The questing about ‘The Rational World’:

The innovative language and the astonished tone employed by the narrator in the realm of magical realism where fantasy turns into facts, and more familiar and common facts become vague and extraordinary forge a sense of uncertainty in the notion of reality, beliefs, and tradition. ( Fraris,Wendy B,2004,p17). For instance, in ‘one hundred years of solitude, there are many chapters that illustrate Márquez’s manipulation of language and words to synthesize the truth and the mythical details in the same event to form a sense of suspicion, the death of José Arcadiobeing one of them. The Narrator states this idea when he said:

‘A trickle of blood came out under the door, crossed the living room went out into the street, continued on in a straight line across the uneven terraces, went down steps and climbed over curbs passed along the Street of the Turks, turned a corner to the right and another to the left, made a right angle at the Buendía house went in under the closed door, crossed through the parlor, hugging the walls so as not to stain the rugs, went on to the other living room, made a wide curve to avoid the dining, room table went along the porch with the begonias, and passed without being seen under Amaranta’s chair, and went through the pantry and came out in the kitchen, where Úrsula was getting ready to crack thirty-six eggs to make bread.’ (Márquez,1967/1996, p. 135).(Abu,p3).

The political critique :

The political critic is part of the Magical Realist function because the combination and crashing of the “magic” and the “real” are often represented as a conflict of cultures or civilizations surely, many novelists handle the settlements of Magical Realism to draft instantly about the severe political conditions under which they live.
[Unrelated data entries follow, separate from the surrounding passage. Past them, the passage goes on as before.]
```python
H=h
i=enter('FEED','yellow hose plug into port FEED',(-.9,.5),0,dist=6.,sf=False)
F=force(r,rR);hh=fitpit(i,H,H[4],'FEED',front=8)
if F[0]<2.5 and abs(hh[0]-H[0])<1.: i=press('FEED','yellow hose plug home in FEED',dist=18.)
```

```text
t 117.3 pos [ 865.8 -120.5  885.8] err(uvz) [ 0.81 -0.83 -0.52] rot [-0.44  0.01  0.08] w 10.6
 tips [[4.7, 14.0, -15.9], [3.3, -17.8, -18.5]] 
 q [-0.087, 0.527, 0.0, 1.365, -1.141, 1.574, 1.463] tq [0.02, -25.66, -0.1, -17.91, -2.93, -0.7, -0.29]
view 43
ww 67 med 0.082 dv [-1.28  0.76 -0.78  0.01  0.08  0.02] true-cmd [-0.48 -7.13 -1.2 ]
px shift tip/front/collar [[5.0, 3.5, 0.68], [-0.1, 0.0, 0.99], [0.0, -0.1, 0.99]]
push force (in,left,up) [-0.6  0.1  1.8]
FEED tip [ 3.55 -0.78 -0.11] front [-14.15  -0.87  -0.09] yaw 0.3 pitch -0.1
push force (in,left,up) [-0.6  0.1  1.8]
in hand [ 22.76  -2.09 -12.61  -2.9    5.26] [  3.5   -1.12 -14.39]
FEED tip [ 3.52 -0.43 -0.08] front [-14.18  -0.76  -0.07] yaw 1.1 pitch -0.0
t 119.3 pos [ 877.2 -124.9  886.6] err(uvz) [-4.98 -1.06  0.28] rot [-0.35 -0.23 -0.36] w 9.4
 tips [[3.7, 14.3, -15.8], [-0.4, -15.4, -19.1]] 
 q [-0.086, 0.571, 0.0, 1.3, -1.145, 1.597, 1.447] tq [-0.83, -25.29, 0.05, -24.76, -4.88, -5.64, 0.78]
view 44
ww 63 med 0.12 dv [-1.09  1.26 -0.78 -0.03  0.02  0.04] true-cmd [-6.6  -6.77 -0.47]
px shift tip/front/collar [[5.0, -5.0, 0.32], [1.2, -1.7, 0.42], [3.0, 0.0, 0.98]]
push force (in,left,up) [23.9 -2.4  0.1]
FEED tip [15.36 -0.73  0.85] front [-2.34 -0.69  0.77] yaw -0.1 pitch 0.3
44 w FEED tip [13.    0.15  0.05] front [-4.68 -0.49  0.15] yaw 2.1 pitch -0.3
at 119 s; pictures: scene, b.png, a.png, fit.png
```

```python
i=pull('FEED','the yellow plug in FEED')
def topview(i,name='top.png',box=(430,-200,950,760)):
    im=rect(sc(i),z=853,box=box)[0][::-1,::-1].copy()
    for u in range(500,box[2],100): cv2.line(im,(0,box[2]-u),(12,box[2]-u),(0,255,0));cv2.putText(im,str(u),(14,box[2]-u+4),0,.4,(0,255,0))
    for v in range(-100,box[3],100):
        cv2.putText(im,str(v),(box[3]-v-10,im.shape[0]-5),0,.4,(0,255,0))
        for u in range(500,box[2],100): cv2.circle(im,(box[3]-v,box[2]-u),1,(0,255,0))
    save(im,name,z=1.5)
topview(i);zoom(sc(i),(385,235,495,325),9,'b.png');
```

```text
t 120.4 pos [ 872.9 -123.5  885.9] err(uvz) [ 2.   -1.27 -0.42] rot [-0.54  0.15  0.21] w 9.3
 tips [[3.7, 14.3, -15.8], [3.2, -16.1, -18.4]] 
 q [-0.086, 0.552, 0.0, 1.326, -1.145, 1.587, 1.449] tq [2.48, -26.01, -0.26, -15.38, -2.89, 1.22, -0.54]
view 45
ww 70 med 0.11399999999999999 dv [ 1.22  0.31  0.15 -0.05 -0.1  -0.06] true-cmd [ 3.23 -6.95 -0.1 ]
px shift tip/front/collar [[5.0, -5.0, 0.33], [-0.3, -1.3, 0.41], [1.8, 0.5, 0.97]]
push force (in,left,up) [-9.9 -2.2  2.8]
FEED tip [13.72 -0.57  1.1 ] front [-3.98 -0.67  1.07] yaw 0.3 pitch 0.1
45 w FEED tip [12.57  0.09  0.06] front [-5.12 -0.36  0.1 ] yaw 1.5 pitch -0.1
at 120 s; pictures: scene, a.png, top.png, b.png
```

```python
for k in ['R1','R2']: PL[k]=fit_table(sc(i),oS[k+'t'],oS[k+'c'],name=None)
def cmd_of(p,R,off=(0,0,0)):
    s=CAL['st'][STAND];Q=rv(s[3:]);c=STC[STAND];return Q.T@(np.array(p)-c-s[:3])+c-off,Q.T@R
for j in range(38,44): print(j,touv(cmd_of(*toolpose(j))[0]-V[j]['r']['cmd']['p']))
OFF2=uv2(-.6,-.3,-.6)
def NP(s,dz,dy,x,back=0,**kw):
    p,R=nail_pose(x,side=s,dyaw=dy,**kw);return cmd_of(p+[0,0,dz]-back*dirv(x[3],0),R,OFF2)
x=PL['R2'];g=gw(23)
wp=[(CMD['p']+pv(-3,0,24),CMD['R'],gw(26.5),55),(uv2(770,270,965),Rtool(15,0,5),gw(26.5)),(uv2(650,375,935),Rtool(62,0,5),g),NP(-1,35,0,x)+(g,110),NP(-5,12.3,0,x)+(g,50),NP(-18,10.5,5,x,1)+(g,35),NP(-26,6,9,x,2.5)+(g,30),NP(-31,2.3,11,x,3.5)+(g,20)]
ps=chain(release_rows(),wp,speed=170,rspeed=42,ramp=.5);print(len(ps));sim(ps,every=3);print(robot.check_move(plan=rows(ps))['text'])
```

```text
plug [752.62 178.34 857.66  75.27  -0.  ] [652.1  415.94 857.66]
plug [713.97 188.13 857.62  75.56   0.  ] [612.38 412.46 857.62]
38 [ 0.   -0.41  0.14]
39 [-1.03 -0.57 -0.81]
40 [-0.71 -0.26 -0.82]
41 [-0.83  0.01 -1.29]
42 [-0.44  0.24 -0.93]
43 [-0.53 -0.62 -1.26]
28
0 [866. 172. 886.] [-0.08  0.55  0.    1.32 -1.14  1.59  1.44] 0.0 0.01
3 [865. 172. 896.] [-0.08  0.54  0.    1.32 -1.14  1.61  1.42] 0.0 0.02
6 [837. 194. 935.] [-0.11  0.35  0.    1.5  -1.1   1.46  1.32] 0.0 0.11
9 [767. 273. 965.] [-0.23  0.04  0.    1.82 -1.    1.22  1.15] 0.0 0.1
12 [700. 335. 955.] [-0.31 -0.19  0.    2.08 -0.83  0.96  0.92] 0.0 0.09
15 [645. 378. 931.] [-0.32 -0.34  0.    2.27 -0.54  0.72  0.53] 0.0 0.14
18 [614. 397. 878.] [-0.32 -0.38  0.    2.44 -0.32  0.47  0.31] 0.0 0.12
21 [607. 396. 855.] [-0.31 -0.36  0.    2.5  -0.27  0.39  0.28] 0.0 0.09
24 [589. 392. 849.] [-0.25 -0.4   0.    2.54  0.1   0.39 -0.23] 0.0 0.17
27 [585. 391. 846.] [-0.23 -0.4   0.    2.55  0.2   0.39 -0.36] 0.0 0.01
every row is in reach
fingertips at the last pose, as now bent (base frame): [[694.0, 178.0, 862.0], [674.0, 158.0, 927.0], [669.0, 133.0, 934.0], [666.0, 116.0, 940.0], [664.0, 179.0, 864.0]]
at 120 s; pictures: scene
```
If they cannot smoothly criticize political and civil injustice, their metaphors and rhetoric serve to express their emotions. Such as in One Hundred Years of Solitude, Marquez narrates the abuse in his own way. He says:

It rained for four years, eleven months, and two days. There were periods of drizzle during which everyone put on his full dress and a convalescent look to celebrate the clearing, but the people soon grew accustomed to interpreting the pauses as a sign of redoubled rain. The sky crumbled into a set of destructive storms and out of the north came hurricanes that scattered roofs about and knocked down walls and uprooted every last plant of the banana groves. (249)

Food: food in magical realism novels serves as a space where the inner sentiments of the characters pass on to the readers such as love, hate, pain, sadness, and happiness in a mythical sense. For instance in Like Water of The Chocolate, In the Weeding of Pedro Tita’s tiers was mixed with a cake of the wedding and this symbolizes Tita’s sadness as the narrator side: “When she finished beating the meringue, it occurred to Nacha to lick some of the icing off her finger to see if Tita’s tears had affected the flavor. (p35).

Concept of Suffering in ‘Nectar in the Sieve’ and One ‘Hundred Years of Solitude’

By portraying the lives of subsistence farmers in India, ‘Nectar in the Sieve’ is full of unshakable depictions of unspeakable suffering. Even in the best circumstances, Rukmani’s family has an unstable sense of security and is long enough to eat. When plagued by disease or agricultural failure, they do not have the resources to support them, and when they are expelled from the land, they have no other way of making a living. In order to cope with the disasters that continue to befall the family, Rukmani chose to treat suffering as inevitable and simple; instead of trying to avoid disasters, he focused on guiding his family through the difficulties. Kenny, a British doctor who is friends with Rukhmani, repeatedly rebuked her for this view, saying that suffering is preventable and that people should continue to fight against it. In the end, the novel believes that Rukmani and Kennyu2019s positions are valid but incomplete: Although Kennyu2019s actions often provide vital help to Rukmanni, his beliefs ensure that he despite the pain he has experienced along the way , But can still maintain inner peace.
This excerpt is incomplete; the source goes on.